Paul also challenged the court’s own decision in 1803 to declare unto itself the power referred to by the Journal:
The doctrine of judicial review, which is nowhere to be found in Article III of the Constitution, has done nothing to defend liberty against extra-constitutional excesses by government. It is federalism and states’ rights that should protect our liberty, not nine individuals on a godlike Supreme Court.
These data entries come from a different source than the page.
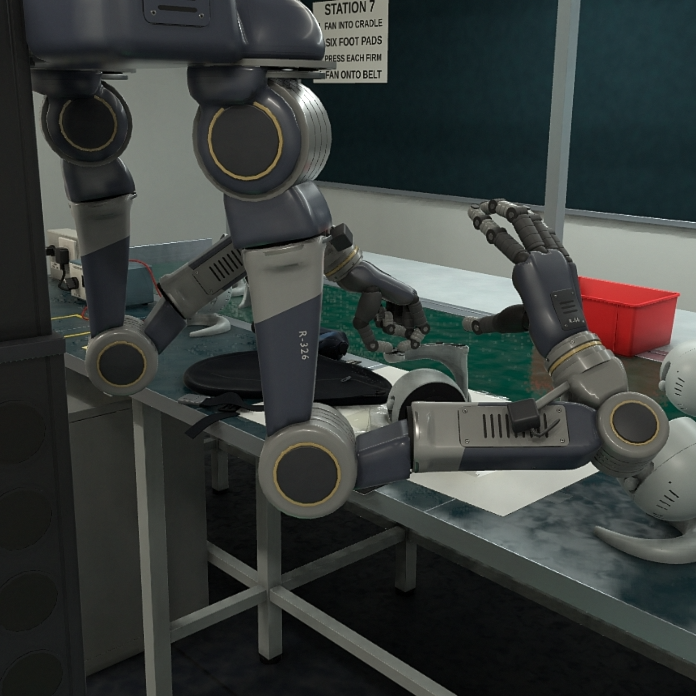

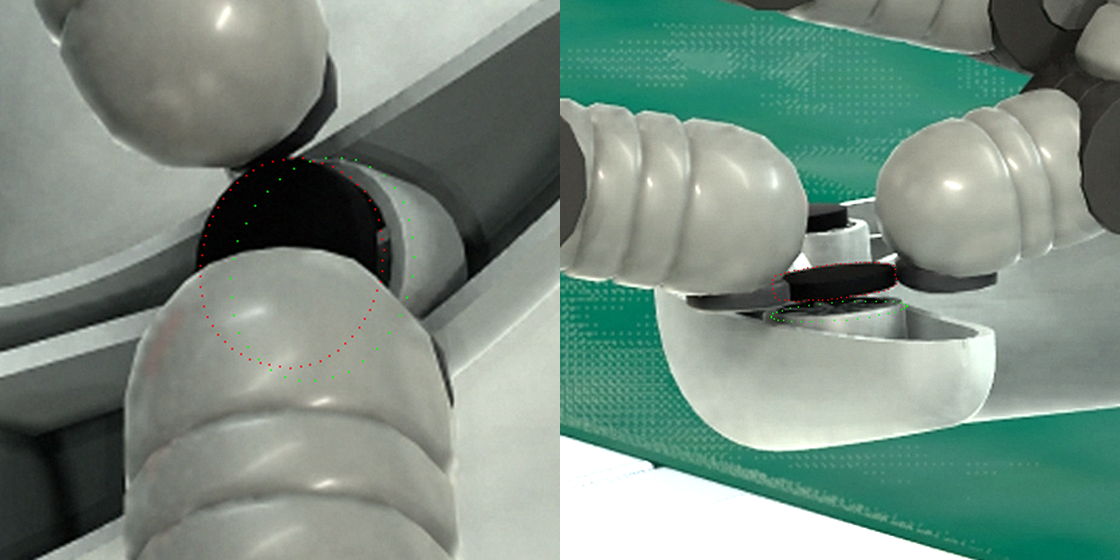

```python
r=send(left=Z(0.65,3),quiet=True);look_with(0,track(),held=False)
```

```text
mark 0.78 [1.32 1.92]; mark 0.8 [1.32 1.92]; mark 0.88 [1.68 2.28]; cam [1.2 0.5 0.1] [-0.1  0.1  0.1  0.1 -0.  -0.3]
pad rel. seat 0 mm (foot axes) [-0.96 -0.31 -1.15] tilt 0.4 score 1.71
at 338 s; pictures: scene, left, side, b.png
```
While providing a flashpoint of controversy in his injudicious remarks and warnings to the Supreme Court, the President does bring to the fore the primary issue: Is the U.S. government a “government of laws or of men?” As Paul concluded:
Perhaps the most important lesson from Obamacare is that while liberty is lost incrementally, it cannot be regained incrementally. The federal leviathan continues its steady growth; sometimes boldly and sometimes quietly. Obamacare is just the latest example, but make no mistake: the statists are winning. So advocates of liberty must reject incremental approaches and fight boldly for bedrock principles. We must forcefully oppose lawless government, and demand a return to federalism by electing a Congress that legislates only within its strictly limited authority under Article I, Section 8.